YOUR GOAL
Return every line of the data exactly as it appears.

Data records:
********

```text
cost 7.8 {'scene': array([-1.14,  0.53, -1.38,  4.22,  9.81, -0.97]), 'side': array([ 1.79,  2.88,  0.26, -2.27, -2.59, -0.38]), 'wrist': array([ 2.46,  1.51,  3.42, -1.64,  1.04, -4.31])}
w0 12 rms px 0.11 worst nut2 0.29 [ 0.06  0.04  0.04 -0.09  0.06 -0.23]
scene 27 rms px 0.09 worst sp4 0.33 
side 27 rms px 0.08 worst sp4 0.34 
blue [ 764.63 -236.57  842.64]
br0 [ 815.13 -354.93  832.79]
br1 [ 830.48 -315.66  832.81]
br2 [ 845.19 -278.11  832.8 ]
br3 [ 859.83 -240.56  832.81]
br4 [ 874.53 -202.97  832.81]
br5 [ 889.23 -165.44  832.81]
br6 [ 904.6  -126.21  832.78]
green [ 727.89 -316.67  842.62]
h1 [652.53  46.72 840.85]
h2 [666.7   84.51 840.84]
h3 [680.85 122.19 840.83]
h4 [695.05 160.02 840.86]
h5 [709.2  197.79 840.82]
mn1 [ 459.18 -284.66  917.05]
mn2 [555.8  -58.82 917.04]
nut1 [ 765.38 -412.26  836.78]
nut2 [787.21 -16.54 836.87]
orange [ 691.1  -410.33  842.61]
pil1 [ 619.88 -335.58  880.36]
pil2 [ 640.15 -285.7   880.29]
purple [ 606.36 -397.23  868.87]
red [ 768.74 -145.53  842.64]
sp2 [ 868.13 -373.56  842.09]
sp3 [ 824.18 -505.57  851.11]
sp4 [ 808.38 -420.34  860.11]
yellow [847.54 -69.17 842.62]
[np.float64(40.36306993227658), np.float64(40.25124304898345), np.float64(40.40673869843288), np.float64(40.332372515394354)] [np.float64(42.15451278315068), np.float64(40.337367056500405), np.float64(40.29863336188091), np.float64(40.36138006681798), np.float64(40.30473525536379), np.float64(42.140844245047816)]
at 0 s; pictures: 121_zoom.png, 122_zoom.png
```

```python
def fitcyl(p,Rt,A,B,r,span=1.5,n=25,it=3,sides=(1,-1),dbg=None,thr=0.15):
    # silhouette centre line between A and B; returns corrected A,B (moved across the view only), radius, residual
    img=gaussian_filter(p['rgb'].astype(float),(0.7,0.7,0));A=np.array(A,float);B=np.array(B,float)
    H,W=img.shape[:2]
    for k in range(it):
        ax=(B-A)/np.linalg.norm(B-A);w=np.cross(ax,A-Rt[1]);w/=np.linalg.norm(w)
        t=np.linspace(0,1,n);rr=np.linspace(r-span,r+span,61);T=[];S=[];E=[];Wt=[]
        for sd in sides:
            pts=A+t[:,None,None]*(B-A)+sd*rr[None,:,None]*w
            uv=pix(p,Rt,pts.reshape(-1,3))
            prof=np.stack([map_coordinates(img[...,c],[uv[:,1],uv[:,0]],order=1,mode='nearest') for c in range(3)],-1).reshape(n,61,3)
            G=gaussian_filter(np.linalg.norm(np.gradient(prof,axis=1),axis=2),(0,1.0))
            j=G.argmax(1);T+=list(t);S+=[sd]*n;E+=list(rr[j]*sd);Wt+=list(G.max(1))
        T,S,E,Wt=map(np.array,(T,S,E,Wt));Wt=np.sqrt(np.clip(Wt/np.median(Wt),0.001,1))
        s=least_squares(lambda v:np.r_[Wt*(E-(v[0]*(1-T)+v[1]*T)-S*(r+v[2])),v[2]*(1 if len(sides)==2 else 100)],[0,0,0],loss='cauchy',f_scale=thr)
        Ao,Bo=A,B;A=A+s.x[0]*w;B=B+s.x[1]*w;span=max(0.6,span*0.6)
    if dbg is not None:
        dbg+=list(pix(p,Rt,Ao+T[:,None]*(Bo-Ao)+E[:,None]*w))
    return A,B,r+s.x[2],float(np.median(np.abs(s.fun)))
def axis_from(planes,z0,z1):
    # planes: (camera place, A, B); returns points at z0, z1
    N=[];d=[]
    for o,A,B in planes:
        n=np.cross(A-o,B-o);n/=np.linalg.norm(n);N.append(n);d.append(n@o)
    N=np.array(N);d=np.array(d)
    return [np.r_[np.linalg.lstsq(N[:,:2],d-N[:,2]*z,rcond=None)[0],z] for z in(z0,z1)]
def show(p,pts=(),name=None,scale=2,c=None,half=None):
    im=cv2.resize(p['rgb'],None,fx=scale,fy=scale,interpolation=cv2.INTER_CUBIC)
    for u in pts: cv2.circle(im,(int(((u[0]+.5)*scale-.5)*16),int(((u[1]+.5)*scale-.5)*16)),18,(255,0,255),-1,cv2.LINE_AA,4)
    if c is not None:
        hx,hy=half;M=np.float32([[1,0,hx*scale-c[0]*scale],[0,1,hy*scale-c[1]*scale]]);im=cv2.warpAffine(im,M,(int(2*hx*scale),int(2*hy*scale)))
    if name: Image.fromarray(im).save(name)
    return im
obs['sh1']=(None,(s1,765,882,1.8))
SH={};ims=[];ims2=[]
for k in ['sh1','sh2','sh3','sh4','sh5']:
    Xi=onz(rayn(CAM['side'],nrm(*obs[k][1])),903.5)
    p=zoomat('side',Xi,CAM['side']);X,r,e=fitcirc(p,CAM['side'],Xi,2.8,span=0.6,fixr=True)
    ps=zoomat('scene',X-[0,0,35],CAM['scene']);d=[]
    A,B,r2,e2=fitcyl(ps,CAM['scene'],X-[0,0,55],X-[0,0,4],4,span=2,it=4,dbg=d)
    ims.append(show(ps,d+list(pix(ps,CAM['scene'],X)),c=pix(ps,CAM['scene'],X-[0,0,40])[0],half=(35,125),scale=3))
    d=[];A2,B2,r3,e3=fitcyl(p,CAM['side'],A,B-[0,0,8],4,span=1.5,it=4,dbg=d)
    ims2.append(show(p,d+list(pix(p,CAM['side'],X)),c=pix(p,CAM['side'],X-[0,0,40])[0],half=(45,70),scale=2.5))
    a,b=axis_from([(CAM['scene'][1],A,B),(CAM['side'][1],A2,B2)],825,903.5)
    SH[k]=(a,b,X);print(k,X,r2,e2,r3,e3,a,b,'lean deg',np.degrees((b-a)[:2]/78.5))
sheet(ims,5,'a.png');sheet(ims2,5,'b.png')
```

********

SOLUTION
```text
cost 7.8 {'scene': array([-1.14,  0.53, -1.38,  4.22,  9.81, -0.97]), 'side': array([ 1.79,  2.88,  0.26, -2.27, -2.59, -0.38]), 'wrist': array([ 2.46,  1.51,  3.42, -1.64,  1.04, -4.31])}
w0 12 rms px 0.11 worst nut2 0.29 [ 0.06  0.04  0.04 -0.09  0.06 -0.23]
scene 27 rms px 0.09 worst sp4 0.33 
side 27 rms px 0.08 worst sp4 0.34 
blue [ 764.63 -236.57  842.64]
br0 [ 815.13 -354.93  832.79]
br1 [ 830.48 -315.66  832.81]
br2 [ 845.19 -278.11  832.8 ]
br3 [ 859.83 -240.56  832.81]
br4 [ 874.53 -202.97  832.81]
br5 [ 889.23 -165.44  832.81]
br6 [ 904.6  -126.21  832.78]
green [ 727.89 -316.67  842.62]
h1 [652.53  46.72 840.85]
h2 [666.7   84.51 840.84]
h3 [680.85 122.19 840.83]
h4 [695.05 160.02 840.86]
h5 [709.2  197.79 840.82]
mn1 [ 459.18 -284.66  917.05]
mn2 [555.8  -58.82 917.04]
nut1 [ 765.38 -412.26  836.78]
nut2 [787.21 -16.54 836.87]
orange [ 691.1  -410.33  842.61]
pil1 [ 619.88 -335.58  880.36]
pil2 [ 640.15 -285.7   880.29]
purple [ 606.36 -397.23  868.87]
red [ 768.74 -145.53  842.64]
sp2 [ 868.13 -373.56  842.09]
sp3 [ 824.18 -505.57  851.11]
sp4 [ 808.38 -420.34  860.11]
yellow [847.54 -69.17 842.62]
[np.float64(40.36306993227658), np.float64(40.25124304898345), np.float64(40.40673869843288), np.float64(40.332372515394354)] [np.float64(42.15451278315068), np.float64(40.337367056500405), np.float64(40.29863336188091), np.float64(40.36138006681798), np.float64(40.30473525536379), np.float64(42.140844245047816)]
at 0 s; pictures: 121_zoom.png, 122_zoom.png
```

```python
def fitcyl(p,Rt,A,B,r,span=1.5,n=25,it=3,sides=(1,-1),dbg=None,thr=0.15):
    # silhouette centre line between A and B; returns corrected A,B (moved across the view only), radius, residual
    img=gaussian_filter(p['rgb'].astype(float),(0.7,0.7,0));A=np.array(A,float);B=np.array(B,float)
    H,W=img.shape[:2]
    for k in range(it):
        ax=(B-A)/np.linalg.norm(B-A);w=np.cross(ax,A-Rt[1]);w/=np.linalg.norm(w)
        t=np.linspace(0,1,n);rr=np.linspace(r-span,r+span,61);T=[];S=[];E=[];Wt=[]
        for sd in sides:
            pts=A+t[:,None,None]*(B-A)+sd*rr[None,:,None]*w
            uv=pix(p,Rt,pts.reshape(-1,3))
            prof=np.stack([map_coordinates(img[...,c],[uv[:,1],uv[:,0]],order=1,mode='nearest') for c in range(3)],-1).reshape(n,61,3)
            G=gaussian_filter(np.linalg.norm(np.gradient(prof,axis=1),axis=2),(0,1.0))
            j=G.argmax(1);T+=list(t);S+=[sd]*n;E+=list(rr[j]*sd);Wt+=list(G.max(1))
        T,S,E,Wt=map(np.array,(T,S,E,Wt));Wt=np.sqrt(np.clip(Wt/np.median(Wt),0.001,1))
        s=least_squares(lambda v:np.r_[Wt*(E-(v[0]*(1-T)+v[1]*T)-S*(r+v[2])),v[2]*(1 if len(sides)==2 else 100)],[0,0,0],loss='cauchy',f_scale=thr)
        Ao,Bo=A,B;A=A+s.x[0]*w;B=B+s.x[1]*w;span=max(0.6,span*0.6)
    if dbg is not None:
        dbg+=list(pix(p,Rt,Ao+T[:,None]*(Bo-Ao)+E[:,None]*w))
    return A,B,r+s.x[2],float(np.median(np.abs(s.fun)))
def axis_from(planes,z0,z1):
    # planes: (camera place, A, B); returns points at z0, z1
    N=[];d=[]
    for o,A,B in planes:
        n=np.cross(A-o,B-o);n/=np.linalg.norm(n);N.append(n);d.append(n@o)
    N=np.array(N);d=np.array(d)
    return [np.r_[np.linalg.lstsq(N[:,:2],d-N[:,2]*z,rcond=None)[0],z] for z in(z0,z1)]
def show(p,pts=(),name=None,scale=2,c=None,half=None):
    im=cv2.resize(p['rgb'],None,fx=scale,fy=scale,interpolation=cv2.INTER_CUBIC)
    for u in pts: cv2.circle(im,(int(((u[0]+.5)*scale-.5)*16),int(((u[1]+.5)*scale-.5)*16)),18,(255,0,255),-1,cv2.LINE_AA,4)
    if c is not None:
        hx,hy=half;M=np.float32([[1,0,hx*scale-c[0]*scale],[0,1,hy*scale-c[1]*scale]]);im=cv2.warpAffine(im,M,(int(2*hx*scale),int(2*hy*scale)))
    if name: Image.fromarray(im).save(name)
    return im
obs['sh1']=(None,(s1,765,882,1.8))
SH={};ims=[];ims2=[]
for k in ['sh1','sh2','sh3','sh4','sh5']:
    Xi=onz(rayn(CAM['side'],nrm(*obs[k][1])),903.5)
    p=zoomat('side',Xi,CAM['side']);X,r,e=fitcirc(p,CAM['side'],Xi,2.8,span=0.6,fixr=True)
    ps=zoomat('scene',X-[0,0,35],CAM['scene']);d=[]
    A,B,r2,e2=fitcyl(ps,CAM['scene'],X-[0,0,55],X-[0,0,4],4,span=2,it=4,dbg=d)
    ims.append(show(ps,d+list(pix(ps,CAM['scene'],X)),c=pix(ps,CAM['scene'],X-[0,0,40])[0],half=(35,125),scale=3))
    d=[];A2,B2,r3,e3=fitcyl(p,CAM['side'],A,B-[0,0,8],4,span=1.5,it=4,dbg=d)
    ims2.append(show(p,d+list(pix(p,CAM['side'],X)),c=pix(p,CAM['side'],X-[0,0,40])[0],half=(45,70),scale=2.5))
    a,b=axis_from([(CAM['scene'][1],A,B),(CAM['side'][1],A2,B2)],825,903.5)
    SH[k]=(a,b,X);print(k,X,r2,e2,r3,e3,a,b,'lean deg',np.degrees((b-a)[:2]/78.5))
sheet(ims,5,'a.png');sheet(ims2,5,'b.png')
```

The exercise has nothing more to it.